Читаем Как кошка смотрела на королей и другие мемуаразмы полностью

Известно, что, когда хотят обличить какого-нибудь в лицемерии и двуличности, говорят (и не только в России): «Что за иезуитство!» До того как я попала в Медон, я и сама иногда так говорила, но теперь, если даже эти слова хотят по инерции сорваться с языка, я себя одергиваю. Не скажу про иезуитов всех стран и народов, но ничего подобного я не видела у моих иезуитов из Медона. Более того: за иезуитами с давних пор закрепилась слава людей, активно занимающихся прозелитизмом и всегда стремящихся всех обратить в свою веру. Собственно, именно с этим связана печальная история их изгнания из Санкт-Петербурга в 1817 году и из России в 1820‐м. Слишком много русских дам, не удовлетворенных общением с православными священниками, они обратили в католицизм. Одним словом, ксендзы охмуряют. Так вот, торжественно заявляю: ни малейшей попытки меня «охмурить» медонские иезуиты не предприняли. Никто ни разу не задал мне вопроса о моих религиозных убеждениях. Как мудрые люди, медонские отцы, видимо, сразу поняли, что таковые у меня отсутствуют, – и эта тема в наших разговорах вообще никогда не поднималась. Никто ни разу не предложил мне побывать в их церкви, а я сама не спрашивала разрешения: мне казалось неудобным заходить в храм поглазеть в качестве туристки.

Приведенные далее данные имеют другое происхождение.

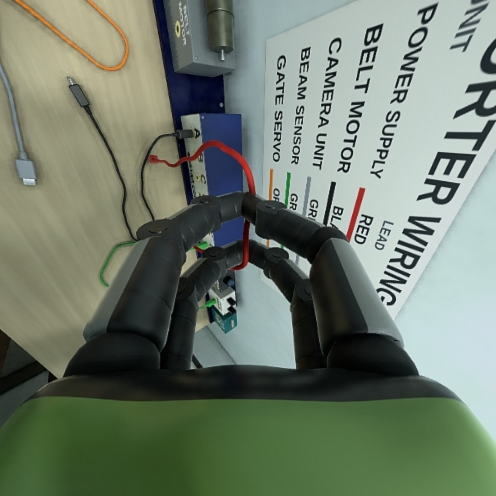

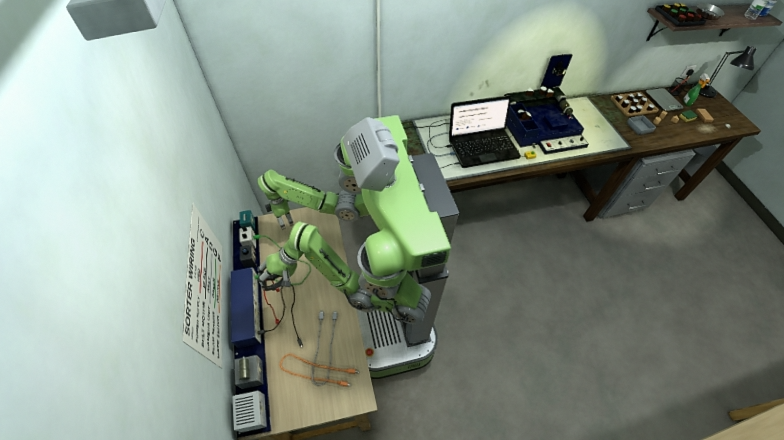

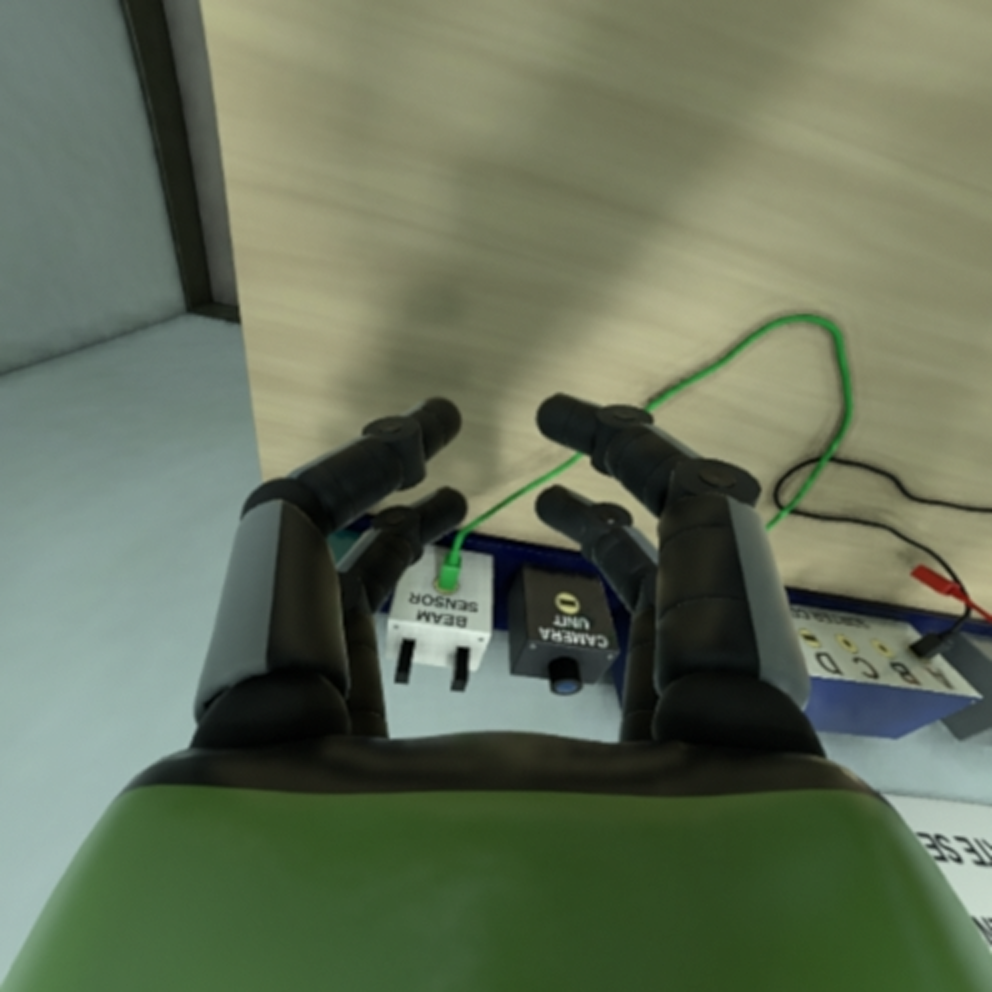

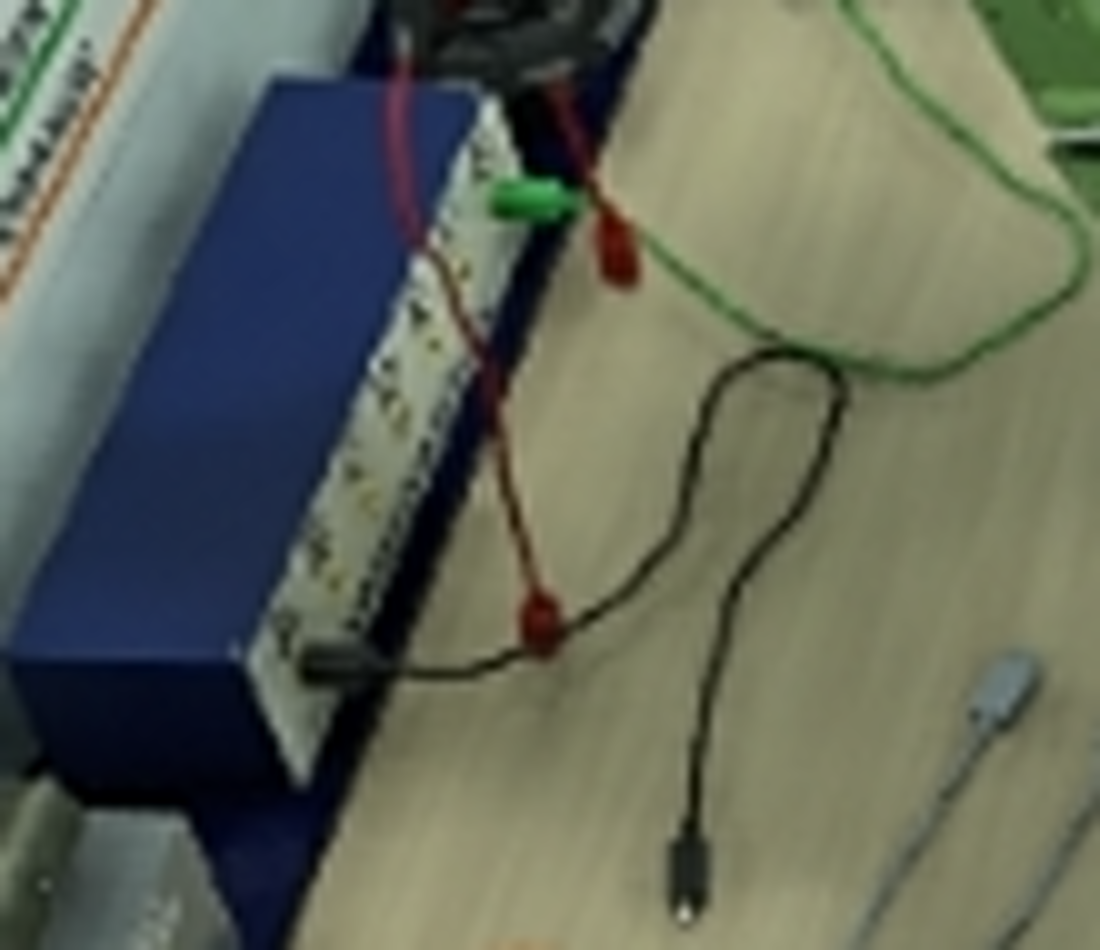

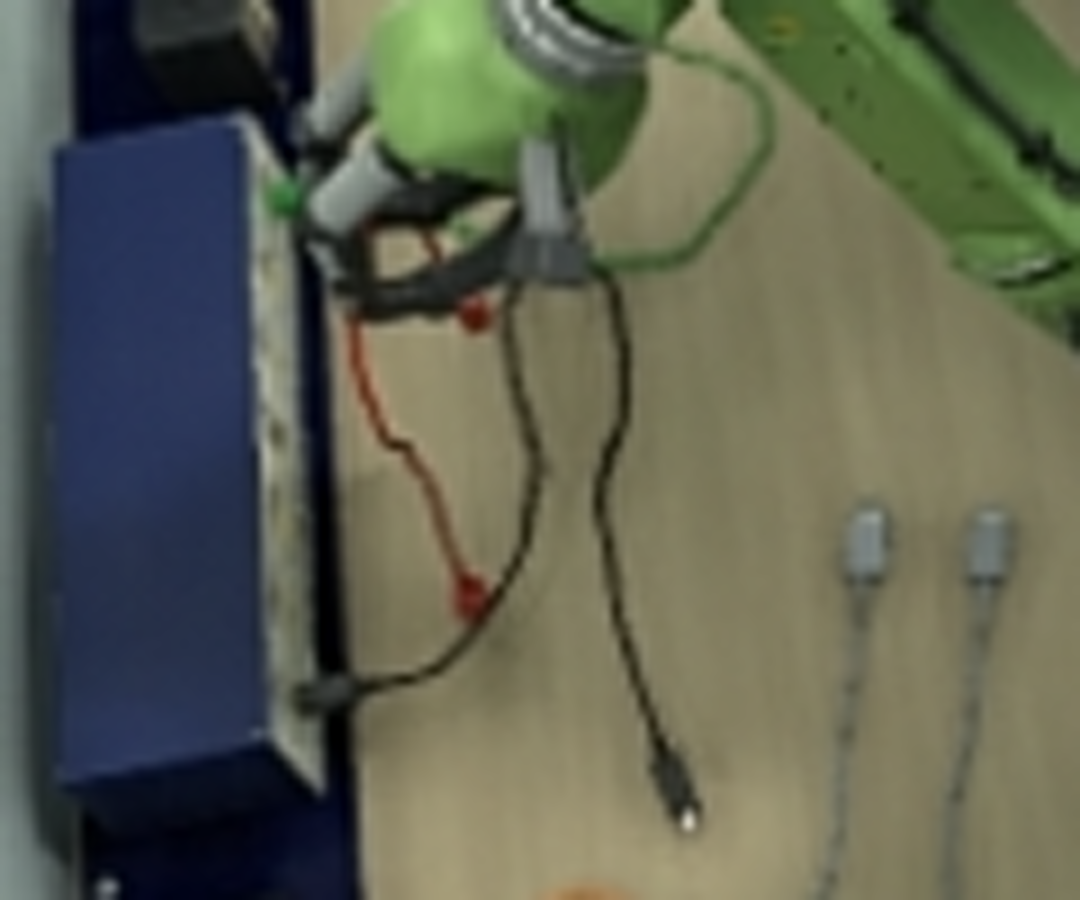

Сейчас, говорят, в Огороде дофина – медонский городской парк. После 1991 года никто уже не рвался учить русский язык в Сен-Жорже, отцы старели, и в 2002 году орден продал имение, а Славянская библиотека переехала в Лион. Научное и гуманитарное значение как Интерната Святого Георгия, так и журнала «Символ» – предмет серьезного изучения. Моя цель другая – рассказать несколько не очень серьезных, но колоритных историй, относящихся к моему пребыванию там.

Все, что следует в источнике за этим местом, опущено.